Whatever Gets You Through the Night

Label: Biphonic Records Release Date: 05/11/2012

87697
katatron by Kat Waplington November 2nd, 2012

One quarter of a multi-media project based on the night time musings of a variety of Scottish musicians and writers, Whatever Gets You Through The Night is an album of previously unreleased tracks, uniting a variety of genres via a thematic link; the witching hours between midnight and four am. I decided to stage my own midnight-4am listen – a concept review for a concept compilation. Irritatingly (for my purposes), the album isn’t four hours long, so I kicked off at half one, lying on my bed eating shortbread (the only way I could get any kind of Scottish atmosphere).

The first three tracks somewhat merged together, all twinkly, poor-man’s Laura Marling acoustica. I felt soothed, yes, but less in an In Rainbows way, and more like falling asleep with QVC on in the background.

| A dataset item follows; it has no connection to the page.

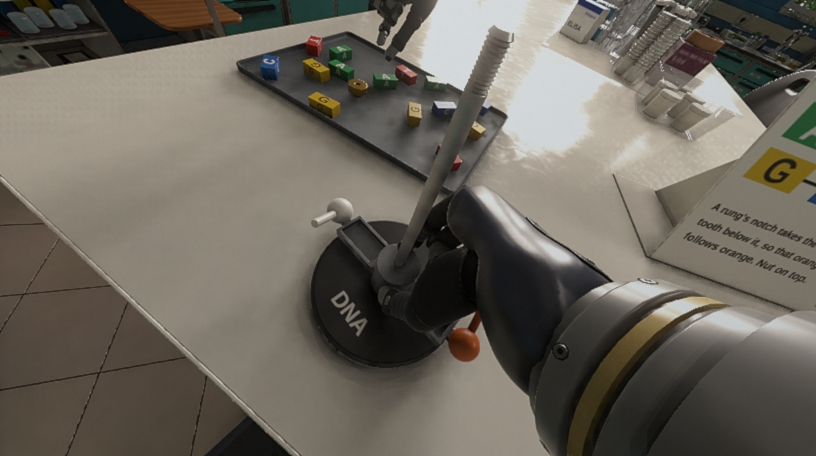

About 1.45, my interest was rekindled by Wounded Knee and Bigg Taj’s contribution, a live recording which is all witchy beatboxing and looping a capella vocals. To be honest, I felt a bit unnerved, having been lulled into a false sense of security by the previous tracks, and jumped when it started. (I used to listen to Harry Potter audiobooks, fall asleep with them on, and jolt awake when the Dementors would appear and Stephen Fry’s voice would turn all echoey and scary. A similar experience.) On the plus side, this is something that I would cheerfully play at another time of day and out of the Scottish/night-time context.

With compilation curator Cora Bissett, we were back to strummy acoustic stuff – but better. With Cora sounding like a female Simon Neil, ‘If You Dance With The Devil’ is proper singer-songwriter storytelling, carried by rhythmic strumming and picking. Reminiscent of feisty Celtic warrior-queens.

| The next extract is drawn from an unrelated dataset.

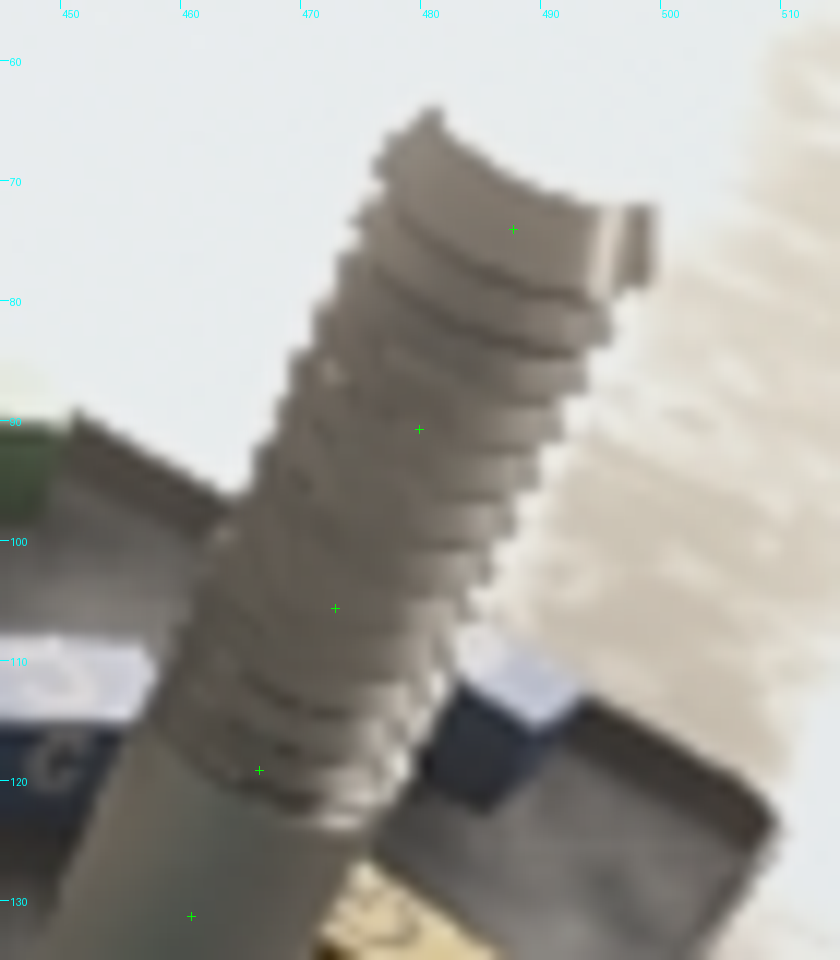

Soon after, Euguene Kelly arrived, taking another side of Scottish culture altogether as inspiration. ‘Chips And Cheese’ is exactly the kind of connotation that 2am holds for me. Like a long lost Belle & Sebastian track and sporting a very very strong Scottish accent, this is probably the album’s representation of Glasgow; “Ah’ve ripped my dress and scrapped mah knee, now all ah want’s some chips and cheese” – the voice of a generation. I had another shortbread in celebration.

Like an early Disney soundtrack to a scene where the kids are falling asleep after their adventures, Laura Lewis and the Teadance Orchestra’s contribution is all soaring strings and backing ooh-ing. Segueing into ‘Conquering Animal Sound’ from Ultimate Heat Death of the Universe was rather stressful, suddenly everything was all feedback and clashing sounds. Thoroughly hipster-friendly, but totally out of kilter with the rest of the record.

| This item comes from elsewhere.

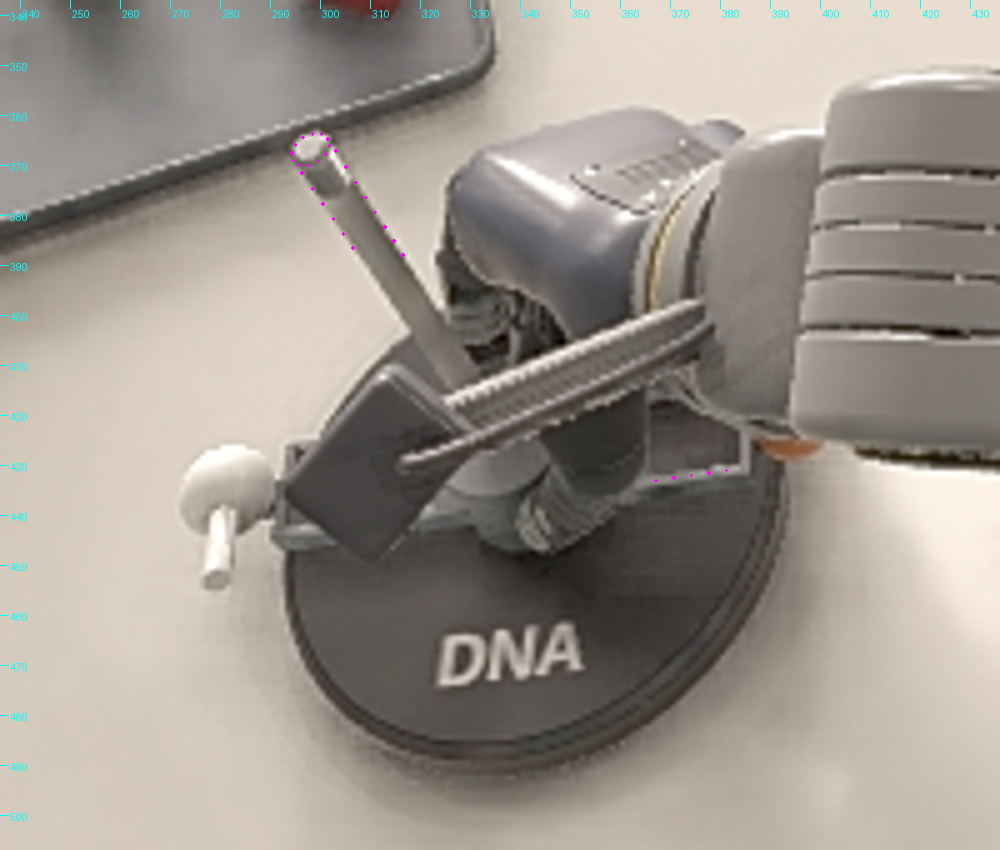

At about 2.20am, Errors’ minimal track 'Embassy Approach' chipped in, with a chiming, looped psychedelic riff, effects laden guitars and monastic backing chants. In terms of the rest of the project and the album, I think this was the highlight, capturing the ongoing atmosphere whilst managing to avoid being middle of the road acoustica. Mogwai influences were audible, and it’s a direction that the curators would have done well to pursue further.

‘Lonely Taxi, 2am’, from Rachel Sermanni brought smoky vocals and slightly tense, edgy guitar; this sounds like a subdued Norah Jones singing Alex Turner observational-beauty lyrics. Along with ‘Chips and Cheese’, this demonstrated that the calmer acoustic tracks didn’t have to be dull.

Things are brought to a close by a sleepy instrumental from Talkingmakesnosense, and then more Withered Hand with ‘Saint Elmo’, on which he sounds a bit like Bright Eyes. Suitably miserable and melodic, I felt melancholic and tired by this point. It was over.

But for the odd exception, this album is soothing and calming. Indeed, if you were having a more chemically-influenced midnight-4am than I was, it’s the kind of thing that would make you feel as if your brain was dripping out your ears. It’s mostly pleasantly lullaby-ish, and it though occasionally risks being rather middle-of-the-road, there are enough interesting tracks to carry it through. I don’t recommend listening to it all in one go, but I suppose that’s what compilations are for. Overall, it’s a bit like those inexplicably soothing AMSR YouTube videos, weirdly calming but not something you’re likely to share with your friends.